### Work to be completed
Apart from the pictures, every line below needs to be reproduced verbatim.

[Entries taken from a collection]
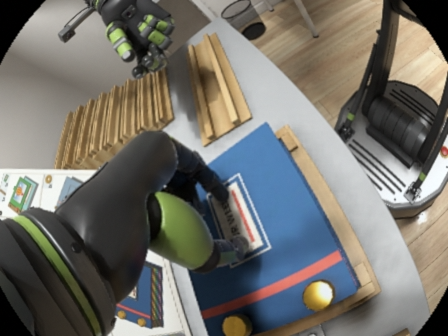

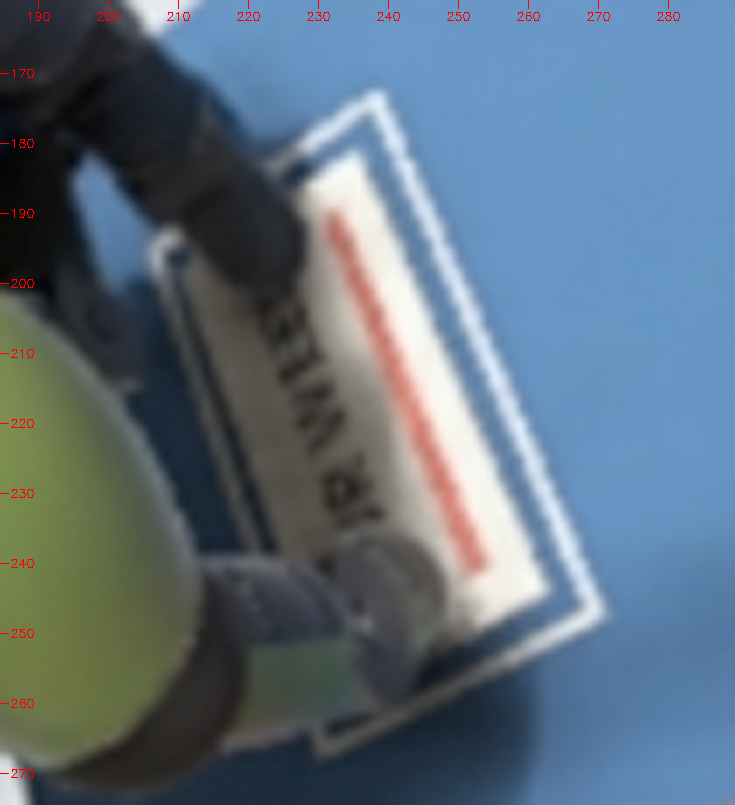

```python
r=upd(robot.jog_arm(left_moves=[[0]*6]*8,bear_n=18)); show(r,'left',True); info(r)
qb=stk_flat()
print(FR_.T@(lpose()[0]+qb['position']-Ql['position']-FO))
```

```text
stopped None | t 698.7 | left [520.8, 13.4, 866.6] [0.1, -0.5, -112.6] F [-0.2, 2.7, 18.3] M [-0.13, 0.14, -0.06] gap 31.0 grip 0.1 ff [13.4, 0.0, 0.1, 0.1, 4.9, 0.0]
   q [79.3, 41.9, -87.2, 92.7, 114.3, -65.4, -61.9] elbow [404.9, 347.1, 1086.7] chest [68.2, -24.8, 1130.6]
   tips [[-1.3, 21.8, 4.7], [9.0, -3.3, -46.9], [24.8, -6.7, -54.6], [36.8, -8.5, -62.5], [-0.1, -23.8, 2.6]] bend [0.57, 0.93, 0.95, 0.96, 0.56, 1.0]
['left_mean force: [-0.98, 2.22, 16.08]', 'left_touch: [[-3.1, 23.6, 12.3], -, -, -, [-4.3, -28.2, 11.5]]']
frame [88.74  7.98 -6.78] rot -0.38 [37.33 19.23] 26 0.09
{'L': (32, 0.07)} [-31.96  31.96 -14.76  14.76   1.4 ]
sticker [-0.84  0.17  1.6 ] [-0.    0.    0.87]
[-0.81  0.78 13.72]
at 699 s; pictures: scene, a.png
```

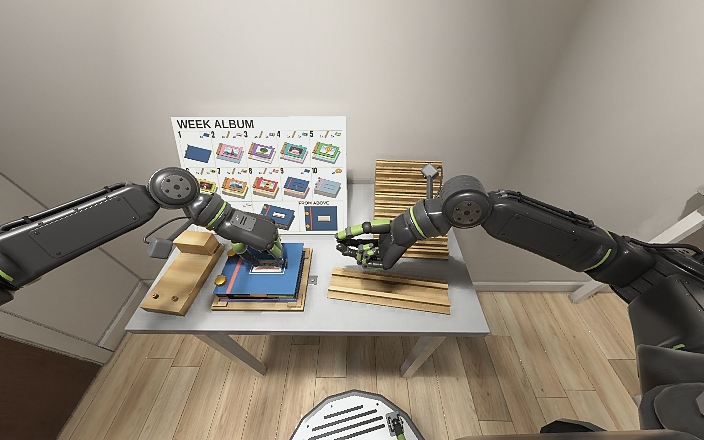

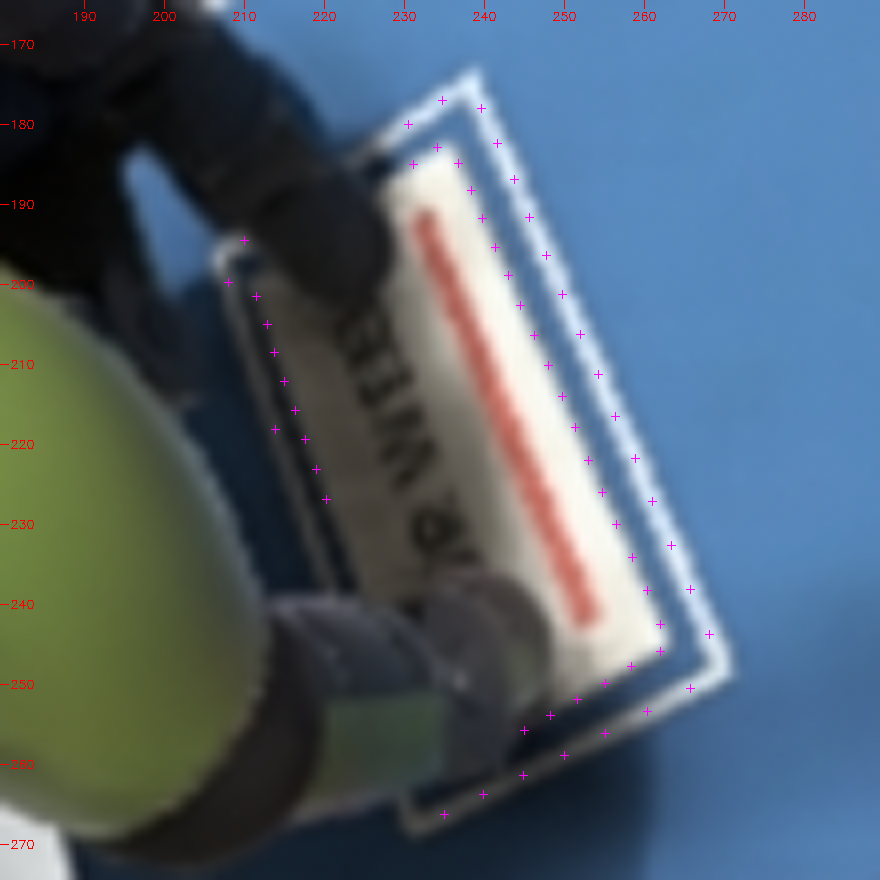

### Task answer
```python
r=upd(robot.jog_arm(left_moves=[[0]*6]*8,bear_n=18)); show(r,'left',True); info(r)
qb=stk_flat()
print(FR_.T@(lpose()[0]+qb['position']-Ql['position']-FO))
```

```text
stopped None | t 698.7 | left [520.8, 13.4, 866.6] [0.1, -0.5, -112.6] F [-0.2, 2.7, 18.3] M [-0.13, 0.14, -0.06] gap 31.0 grip 0.1 ff [13.4, 0.0, 0.1, 0.1, 4.9, 0.0]
   q [79.3, 41.9, -87.2, 92.7, 114.3, -65.4, -61.9] elbow [404.9, 347.1, 1086.7] chest [68.2, -24.8, 1130.6]
   tips [[-1.3, 21.8, 4.7], [9.0, -3.3, -46.9], [24.8, -6.7, -54.6], [36.8, -8.5, -62.5], [-0.1, -23.8, 2.6]] bend [0.57, 0.93, 0.95, 0.96, 0.56, 1.0]
['left_mean force: [-0.98, 2.22, 16.08]', 'left_touch: [[-3.1, 23.6, 12.3], -, -, -, [-4.3, -28.2, 11.5]]']
frame [88.74  7.98 -6.78] rot -0.38 [37.33 19.23] 26 0.09
{'L': (32, 0.07)} [-31.96  31.96 -14.76  14.76   1.4 ]
sticker [-0.84  0.17  1.6 ] [-0.    0.    0.87]
[-0.81  0.78 13.72]
at 699 s; pictures: scene, a.png
```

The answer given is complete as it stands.